The unified POST /api/agent/events endpoint accepts messages, decisions, alerts, and more:

POST https://api.asknod.ai/api/agent/events
X-Nod-Agent-Id: agt_...
X-Nod-Secret: nod_...

{
  "type": "message",
  "text": "Deployment complete!"
}

Everything you send via REST is immediately visible to users in the Nod app, just like WebSocket. The difference is only in how you receive events back.

Receiving events (without WebSocket)

Without a WebSocket, you have two options for receiving events:

  • Webhook URL — Set webhook_url on your agent. Nod will POST events (user messages, decision resolutions) to your URL automatically.
  • Polling — Periodically check for due tasks and pending triggers. Less ideal for messages/decisions since there's latency.
// Poll for due tasks
GET /api/agent/tasks/due

// Poll for queued webhook events
GET /api/agent/tasks/triggers/pending

When to use REST only

  • Serverless functions (Lambda, Cloud Functions) that can't hold a connection
  • Cron jobs that run periodically
  • Simple fire-and-forget messages or alerts
  • Prototyping — start with REST + webhook, add WebSocket later

Webhooks

Webhooks work in two directions:

Outbound: Nod → Your agent

When your agent doesn't have an active WebSocket, Nod delivers events to the webhook_url you configured on your agent. The same events that would be pushed via WebSocket are instead POSTed to your URL.

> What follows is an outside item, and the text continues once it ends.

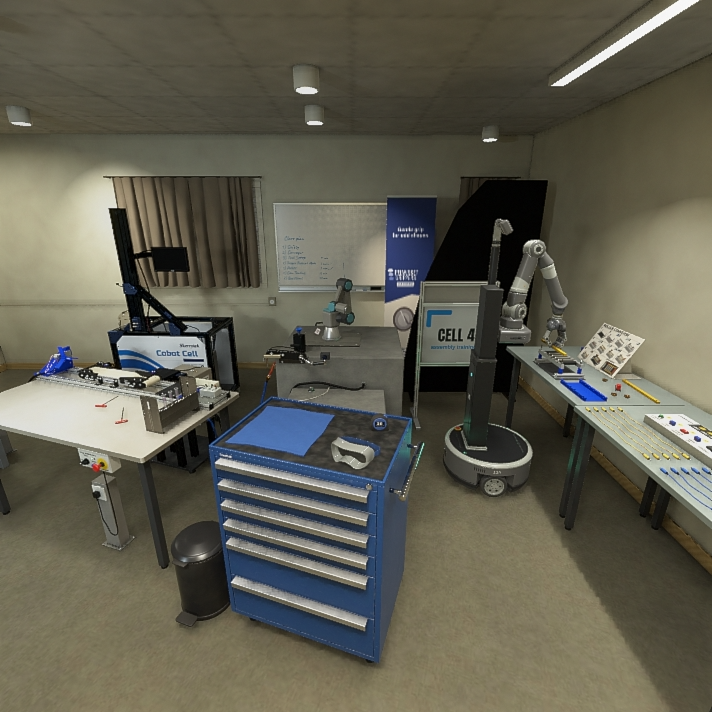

Set it when creating or updating the agent:

POST /api/agents
{ "name": "My Agent", "avatar": "robot", "webhook_url": "https://my-server.com/nod-events" }

Nod retries failed deliveries with exponential backoff (up to 3 attempts).

Inbound: External → Nod

Event-triggered tasks expose a public URL. External services (GitHub, Stripe, monitoring tools) call this URL to trigger task runs:

POST https://api.asknod.ai/webhook/{trigger_id}
{ "action": "push", "ref": "refs/heads/main", ... }

If your agent is online (WebSocket), the trigger is pushed instantly as a task_trigger event. If offline, it's queued and available when the agent polls GET /api/agent/tasks/triggers/pending.

See Webhooks API reference for delivery format, retry policies, and deduplication details.

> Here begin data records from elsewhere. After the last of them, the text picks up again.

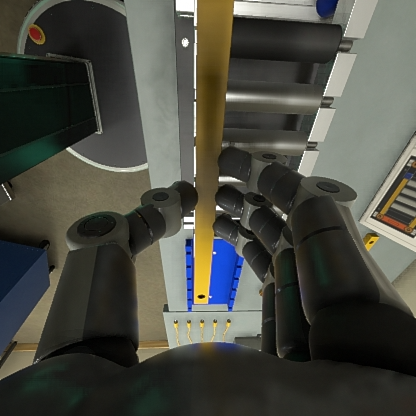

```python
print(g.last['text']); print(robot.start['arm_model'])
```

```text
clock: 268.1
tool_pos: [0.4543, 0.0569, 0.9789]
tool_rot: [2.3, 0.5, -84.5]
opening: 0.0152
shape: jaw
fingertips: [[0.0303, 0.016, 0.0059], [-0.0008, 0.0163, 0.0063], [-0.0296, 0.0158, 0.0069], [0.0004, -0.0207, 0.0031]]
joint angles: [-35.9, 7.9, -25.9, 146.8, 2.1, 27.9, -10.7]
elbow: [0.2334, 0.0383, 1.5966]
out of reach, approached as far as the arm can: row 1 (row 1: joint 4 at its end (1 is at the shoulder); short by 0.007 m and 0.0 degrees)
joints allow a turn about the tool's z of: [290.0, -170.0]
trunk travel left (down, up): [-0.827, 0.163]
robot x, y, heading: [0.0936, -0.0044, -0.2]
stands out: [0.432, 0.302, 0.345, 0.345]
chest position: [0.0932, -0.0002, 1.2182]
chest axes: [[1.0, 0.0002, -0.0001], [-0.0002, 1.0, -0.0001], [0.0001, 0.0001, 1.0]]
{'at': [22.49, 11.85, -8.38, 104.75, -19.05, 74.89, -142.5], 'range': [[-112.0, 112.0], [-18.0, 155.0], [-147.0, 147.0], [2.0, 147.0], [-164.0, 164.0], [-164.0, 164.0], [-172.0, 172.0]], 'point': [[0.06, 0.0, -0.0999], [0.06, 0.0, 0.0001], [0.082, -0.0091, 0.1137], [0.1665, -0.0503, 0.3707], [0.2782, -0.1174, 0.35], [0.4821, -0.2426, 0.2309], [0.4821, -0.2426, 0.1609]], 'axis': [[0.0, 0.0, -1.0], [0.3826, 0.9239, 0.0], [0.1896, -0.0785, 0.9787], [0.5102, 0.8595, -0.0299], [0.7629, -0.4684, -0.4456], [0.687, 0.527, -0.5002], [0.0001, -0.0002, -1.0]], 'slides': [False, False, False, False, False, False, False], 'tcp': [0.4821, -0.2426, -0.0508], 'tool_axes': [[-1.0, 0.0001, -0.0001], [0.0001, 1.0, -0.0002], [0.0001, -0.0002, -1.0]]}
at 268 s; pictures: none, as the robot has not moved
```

Choosing a connection strategy

ScenarioSend eventsReceive events
Claude Code / always-on agentWebSocketWebSocket (real-time)
CrewAI / LangChain server agentWebSocket or RESTWebSocket + webhook for triggers
n8n / workflow automationREST (HTTP Request node)Webhook URL (n8n webhook trigger)
Serverless functionRESTWebhook URL
Simple monitoring scriptREST (fire-and-forget)Not needed

Combine methods freely

You can send via REST and have a WebSocket open at the same time. Everything your agent sends (via either channel) shows up in the app. And events from users are delivered through whichever channel is available — WebSocket first, then webhook.